Q1. A U.S. company uses the LIFO method to value its inventory for their income tax return. For its financial statements prepared for

    shareholders, the company may:

A)   use any other inventory method under generally accepted accounting principles (GAAP).

B)   only use the LIFO method.

C)   use the FIFO method, but must disclose a LIFO reserve.

Q2. Which of the following statements regarding first in, first out (FIFO) is least accurate?

A)   Ending inventory consists of the cost of the most recent purchases.

B)   Items sold are a mix of the cost of the purchases.

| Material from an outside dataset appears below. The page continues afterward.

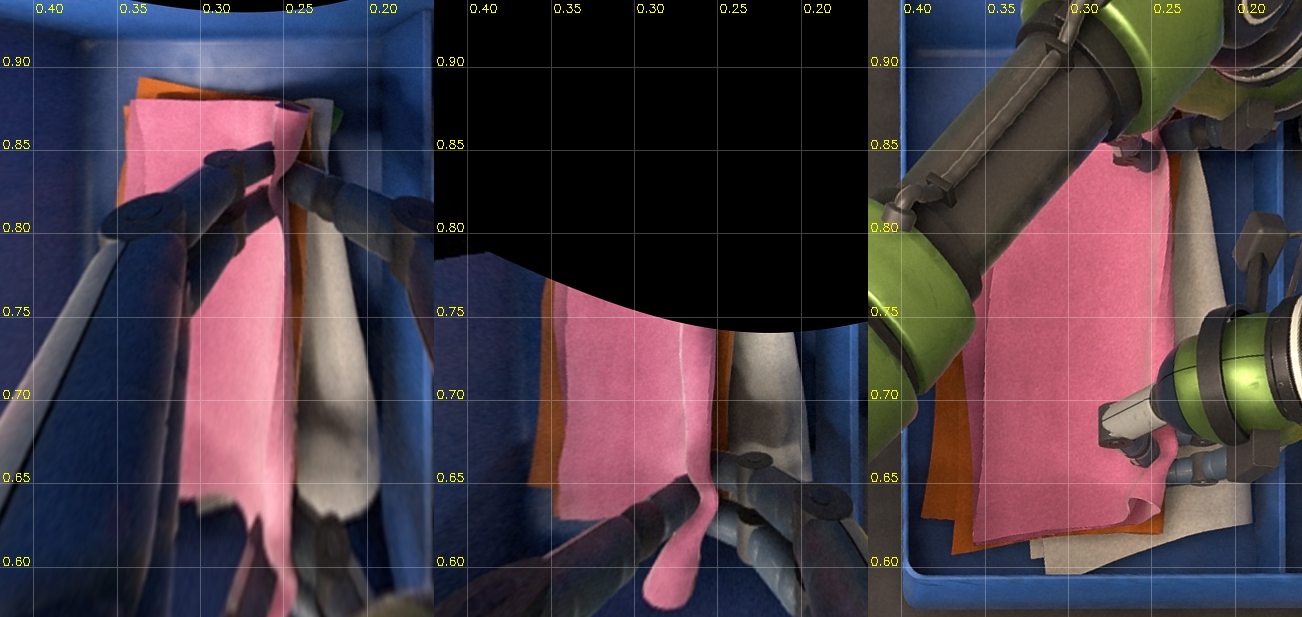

C)   Cost of goods sold consists of the costs of the first purchases.

答案和详解如下:

Q1. A U.S. company uses the LIFO method to value its inventory for their income tax return. For its financial statements prepared for

    shareholders, the company may:

A)   use any other inventory method under generally accepted accounting principles (GAAP).

B)   only use the LIFO method.

C)   use the FIFO method, but must disclose a LIFO reserve.

Correct answer is B)         

The LIFO conformity rule in the U.S. requires firms to use LIFO for their financial statements if they use LIFO for income tax purposes.

Q2. Which of the following statements regarding first in, first out (FIFO) is least accurate?

A)   Ending inventory consists of the cost of the most recent purchases.

B)   Items sold are a mix of the cost of the purchases.

C)   Cost of goods sold consists of the costs of the first purchases.

Correct answer is B)         

With FIFO the cost of the items sold are the first purchased, with LIFO the cost of the items last purchased represent the first to be sold, and with the weighted average cost method the cost of the items sold are a mix of purchases.